"Jazz Ambassadors" photo show

I’m appallingly late with this, but the photo show “Jam Session: America’s Jazz Ambassadors Embrace the World” is up for a few more days (through April 12) in the arcade of Jazz at Lincoln Center (on Broadway and 60th Street, 5th floor, New York City)—and, if you’re in the area, go see it.

In the mid-1950s, the State Department hit upon the idea that the United States could polish its image around the world, and culturally compete with the Russians, by sending famous jazz musicians on global tours. And so, Louis Armstrong, Duke Ellington, Dizzy Gillespie, Benny Goodman, Dave Brubeck, Count Basie—all, and many more, made multiple journeys, to the Soviet Union, Eastern Europe, the Middle East, and South America, to the delight of the natives and of the American diplomatic corps, who were convinced that the tours were having an impact. The boisterousness of jazz—its energy, swing, and, above all, its mix of individual improvisation and ensemble interplay—was the ideal incarnation of American freedom. (The fact that most of the jazz bands had black and white musicians, playing together, was also a striking, if misleading, counter to the images of lynchings and racist police attacks that the world was viewing at the time.)

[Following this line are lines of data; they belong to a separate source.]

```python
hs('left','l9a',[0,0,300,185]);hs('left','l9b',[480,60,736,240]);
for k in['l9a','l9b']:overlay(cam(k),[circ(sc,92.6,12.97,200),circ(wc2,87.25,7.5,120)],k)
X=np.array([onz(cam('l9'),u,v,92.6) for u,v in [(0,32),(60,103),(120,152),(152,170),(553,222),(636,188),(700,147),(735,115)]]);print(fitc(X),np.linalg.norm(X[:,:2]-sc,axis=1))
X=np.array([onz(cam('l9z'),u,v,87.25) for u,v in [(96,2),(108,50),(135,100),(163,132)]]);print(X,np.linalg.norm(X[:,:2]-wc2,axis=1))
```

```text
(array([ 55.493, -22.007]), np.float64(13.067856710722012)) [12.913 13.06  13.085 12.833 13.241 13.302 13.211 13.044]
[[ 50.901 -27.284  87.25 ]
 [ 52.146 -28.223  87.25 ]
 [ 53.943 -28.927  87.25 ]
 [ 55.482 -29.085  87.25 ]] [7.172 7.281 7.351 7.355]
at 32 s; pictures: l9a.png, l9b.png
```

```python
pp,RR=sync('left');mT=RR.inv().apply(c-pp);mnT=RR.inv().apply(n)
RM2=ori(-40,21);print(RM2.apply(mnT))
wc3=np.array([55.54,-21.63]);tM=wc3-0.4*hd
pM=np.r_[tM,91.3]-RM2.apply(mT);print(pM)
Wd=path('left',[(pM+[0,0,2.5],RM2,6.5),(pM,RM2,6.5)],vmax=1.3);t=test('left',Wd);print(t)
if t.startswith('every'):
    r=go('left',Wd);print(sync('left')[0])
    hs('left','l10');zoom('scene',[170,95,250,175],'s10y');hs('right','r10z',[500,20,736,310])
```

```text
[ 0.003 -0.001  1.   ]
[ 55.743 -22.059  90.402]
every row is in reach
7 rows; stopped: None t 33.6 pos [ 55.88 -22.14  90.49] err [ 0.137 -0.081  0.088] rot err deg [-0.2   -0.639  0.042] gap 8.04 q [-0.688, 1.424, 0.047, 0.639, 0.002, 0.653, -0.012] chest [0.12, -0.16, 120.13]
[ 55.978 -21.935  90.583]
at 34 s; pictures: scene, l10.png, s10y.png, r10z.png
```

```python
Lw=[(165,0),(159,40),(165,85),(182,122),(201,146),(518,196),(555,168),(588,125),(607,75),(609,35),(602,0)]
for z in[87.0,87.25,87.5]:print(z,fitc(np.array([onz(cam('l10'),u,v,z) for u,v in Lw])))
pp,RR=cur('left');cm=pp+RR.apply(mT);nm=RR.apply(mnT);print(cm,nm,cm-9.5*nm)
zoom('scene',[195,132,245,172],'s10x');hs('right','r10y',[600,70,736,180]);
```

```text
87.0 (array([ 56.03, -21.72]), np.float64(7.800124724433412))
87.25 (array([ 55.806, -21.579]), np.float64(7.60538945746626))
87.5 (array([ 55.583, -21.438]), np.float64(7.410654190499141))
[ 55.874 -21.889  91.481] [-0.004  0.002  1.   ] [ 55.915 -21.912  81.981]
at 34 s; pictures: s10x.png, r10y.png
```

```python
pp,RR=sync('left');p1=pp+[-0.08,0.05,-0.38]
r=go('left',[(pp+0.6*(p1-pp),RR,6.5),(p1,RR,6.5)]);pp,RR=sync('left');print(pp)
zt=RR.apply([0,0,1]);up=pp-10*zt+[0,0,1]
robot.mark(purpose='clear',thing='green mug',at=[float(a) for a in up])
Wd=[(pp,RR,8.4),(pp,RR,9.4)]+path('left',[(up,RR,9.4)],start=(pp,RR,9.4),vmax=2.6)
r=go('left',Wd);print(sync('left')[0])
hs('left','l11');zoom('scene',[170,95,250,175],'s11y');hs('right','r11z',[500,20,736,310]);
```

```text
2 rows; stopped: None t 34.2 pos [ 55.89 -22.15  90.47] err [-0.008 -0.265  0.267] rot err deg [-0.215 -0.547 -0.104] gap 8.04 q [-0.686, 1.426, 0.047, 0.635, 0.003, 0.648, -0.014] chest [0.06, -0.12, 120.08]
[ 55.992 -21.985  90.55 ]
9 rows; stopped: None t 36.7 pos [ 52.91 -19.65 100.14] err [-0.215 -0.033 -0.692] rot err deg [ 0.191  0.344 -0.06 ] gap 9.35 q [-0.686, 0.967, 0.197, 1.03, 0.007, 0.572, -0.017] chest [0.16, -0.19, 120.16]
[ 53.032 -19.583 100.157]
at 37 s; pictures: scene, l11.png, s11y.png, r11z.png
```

Last summer, the Meridian House in Washington, D.C., sponsored an exhibition of photos from these jazz-ambassadors tours—photos that, in many cases, had only recently been discovered. (I wrote about the show in the New York Times’ Arts & Leisure section.) Now it’s at Lincoln Center, and it will be traveling next to San Francisco, New Orleans, Kansas City, and Missoula, Montana (!). (For the full schedule, click here.)

The exhibition in New York doesn’t include as many photos as the one in Washington, but there is one extra feature that belongs exclusively to Lincoln Center—a set of video clips, including marvelous footage of Armstrong playing outdoors in Ghana, inspiring a whole village to get up and dance. Those were the days.